刘慧明见他眉头紧锁,仍然在思考,也没打扰他,静静地等着他的结论。
倪元璐想了一会儿,仍然不能抉择,最后才缓缓地说了道,“此事事关重大,容谋思之!”
“好,此事不急!”刘慧明呵呵一笑,便转入了正题,“大司徒容禀,下官本次准备编练两万五千新军,加上后勤辎重人员一共三万人。战兵每人每天两斤的口粮,后勤人员每人每天一斤的口粮。另外还有一千匹战马,每天五斤细粮,十五斤草料。所有的人马拢共算下来每天需要七百石粮食,一月需要两万石,不知尚书大人可否先提供一个月的粮草给下官。”
倪元璐沉默了一会儿,最后终于下定决心,“好,倪某答应了。”
“这么爽快?”刘慧明都有些不敢相信自己的耳朵,倪元璐见他这幅样子,笑道,“德公来得正是时候,南方刚解送来一批漕粮,某就从那里先拨一批应急。”
刘慧明大喜,主动拱手拜谢,“既如此,那就多谢了。”
倪元璐呵呵一笑,“时候不早了,不如就在后衙用餐如何?”
“那敢情好!”刘慧明很爽快地答应了,今天拜的第一个码头竟然如此顺利,他都有些飘了。

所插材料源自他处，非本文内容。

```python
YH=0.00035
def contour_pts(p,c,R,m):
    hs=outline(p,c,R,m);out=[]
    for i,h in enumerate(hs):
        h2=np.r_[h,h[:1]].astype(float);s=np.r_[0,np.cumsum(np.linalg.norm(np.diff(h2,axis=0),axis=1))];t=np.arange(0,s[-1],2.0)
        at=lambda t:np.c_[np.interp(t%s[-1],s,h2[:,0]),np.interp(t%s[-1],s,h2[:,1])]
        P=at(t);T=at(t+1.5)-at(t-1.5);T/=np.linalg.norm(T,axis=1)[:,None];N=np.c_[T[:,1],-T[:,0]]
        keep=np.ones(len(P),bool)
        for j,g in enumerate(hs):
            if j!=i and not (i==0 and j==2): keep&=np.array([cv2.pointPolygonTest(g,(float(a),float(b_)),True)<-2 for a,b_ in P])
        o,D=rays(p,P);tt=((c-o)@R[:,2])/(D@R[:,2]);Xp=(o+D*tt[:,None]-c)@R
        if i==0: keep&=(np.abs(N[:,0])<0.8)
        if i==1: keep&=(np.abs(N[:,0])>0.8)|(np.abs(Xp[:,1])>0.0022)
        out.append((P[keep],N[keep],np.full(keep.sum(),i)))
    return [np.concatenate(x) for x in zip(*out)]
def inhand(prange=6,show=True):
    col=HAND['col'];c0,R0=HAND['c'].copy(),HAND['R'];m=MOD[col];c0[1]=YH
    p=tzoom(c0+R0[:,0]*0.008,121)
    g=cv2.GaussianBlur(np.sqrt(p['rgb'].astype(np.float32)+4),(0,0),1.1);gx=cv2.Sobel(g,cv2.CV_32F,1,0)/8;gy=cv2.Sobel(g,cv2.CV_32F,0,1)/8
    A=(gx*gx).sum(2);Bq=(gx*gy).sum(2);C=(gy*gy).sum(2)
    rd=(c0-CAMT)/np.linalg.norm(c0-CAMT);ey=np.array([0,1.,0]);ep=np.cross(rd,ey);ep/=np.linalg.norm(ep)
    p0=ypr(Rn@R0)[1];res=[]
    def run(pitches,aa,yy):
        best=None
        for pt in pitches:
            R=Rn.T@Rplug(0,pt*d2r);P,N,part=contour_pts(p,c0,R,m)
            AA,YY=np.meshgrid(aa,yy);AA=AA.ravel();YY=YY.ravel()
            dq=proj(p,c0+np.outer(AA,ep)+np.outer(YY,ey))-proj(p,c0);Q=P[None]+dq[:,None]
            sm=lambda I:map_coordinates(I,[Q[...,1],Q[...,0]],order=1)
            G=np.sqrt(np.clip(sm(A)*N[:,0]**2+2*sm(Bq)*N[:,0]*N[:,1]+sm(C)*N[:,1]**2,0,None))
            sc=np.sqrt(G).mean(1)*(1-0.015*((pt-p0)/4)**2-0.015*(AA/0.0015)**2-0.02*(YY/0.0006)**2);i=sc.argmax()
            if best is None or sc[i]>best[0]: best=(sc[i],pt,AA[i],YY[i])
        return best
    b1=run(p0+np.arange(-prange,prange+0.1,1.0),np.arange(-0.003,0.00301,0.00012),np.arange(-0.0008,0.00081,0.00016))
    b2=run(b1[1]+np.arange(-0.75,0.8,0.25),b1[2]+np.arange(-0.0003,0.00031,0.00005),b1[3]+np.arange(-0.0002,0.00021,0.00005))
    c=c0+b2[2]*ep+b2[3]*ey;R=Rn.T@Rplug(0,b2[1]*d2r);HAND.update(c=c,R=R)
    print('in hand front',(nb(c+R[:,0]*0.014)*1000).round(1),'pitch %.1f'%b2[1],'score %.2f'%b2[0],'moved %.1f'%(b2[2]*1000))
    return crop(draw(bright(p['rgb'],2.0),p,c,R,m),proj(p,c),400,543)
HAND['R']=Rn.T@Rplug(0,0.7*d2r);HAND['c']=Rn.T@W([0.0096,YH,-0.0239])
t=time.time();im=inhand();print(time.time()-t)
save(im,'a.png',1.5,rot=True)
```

酒桌上,刘慧明主动拒绝饮酒,倪元璐便以茶代酒招待他。席间他主动问起西洋算学一事,言外之意他也想学习。
刘慧明哈哈一笑,道,“我有个算学班刚到北京,正准备招生呢,既如此,你不妨招一批有一定基础的青年学子加入进去一起学习,半年之后就可以派上用场。”
倪元璐大喜,主动举起茶杯道,“既如此,倪某就却之不恭了。”
刘慧明哈哈一笑,又道,“我那里还有一些教材,下午就让人送来,你可以先看看。”
倪元璐再次谢过,他对刘慧明这种说干就干的执行力大为赞赏,一顿饭吃到未时初刻才结束。
临走时还向他要了一一幅字,说是要回去裱起来传之子孙后代。
倪元璐难得哈哈大笑,一路又把他送到了衙门口。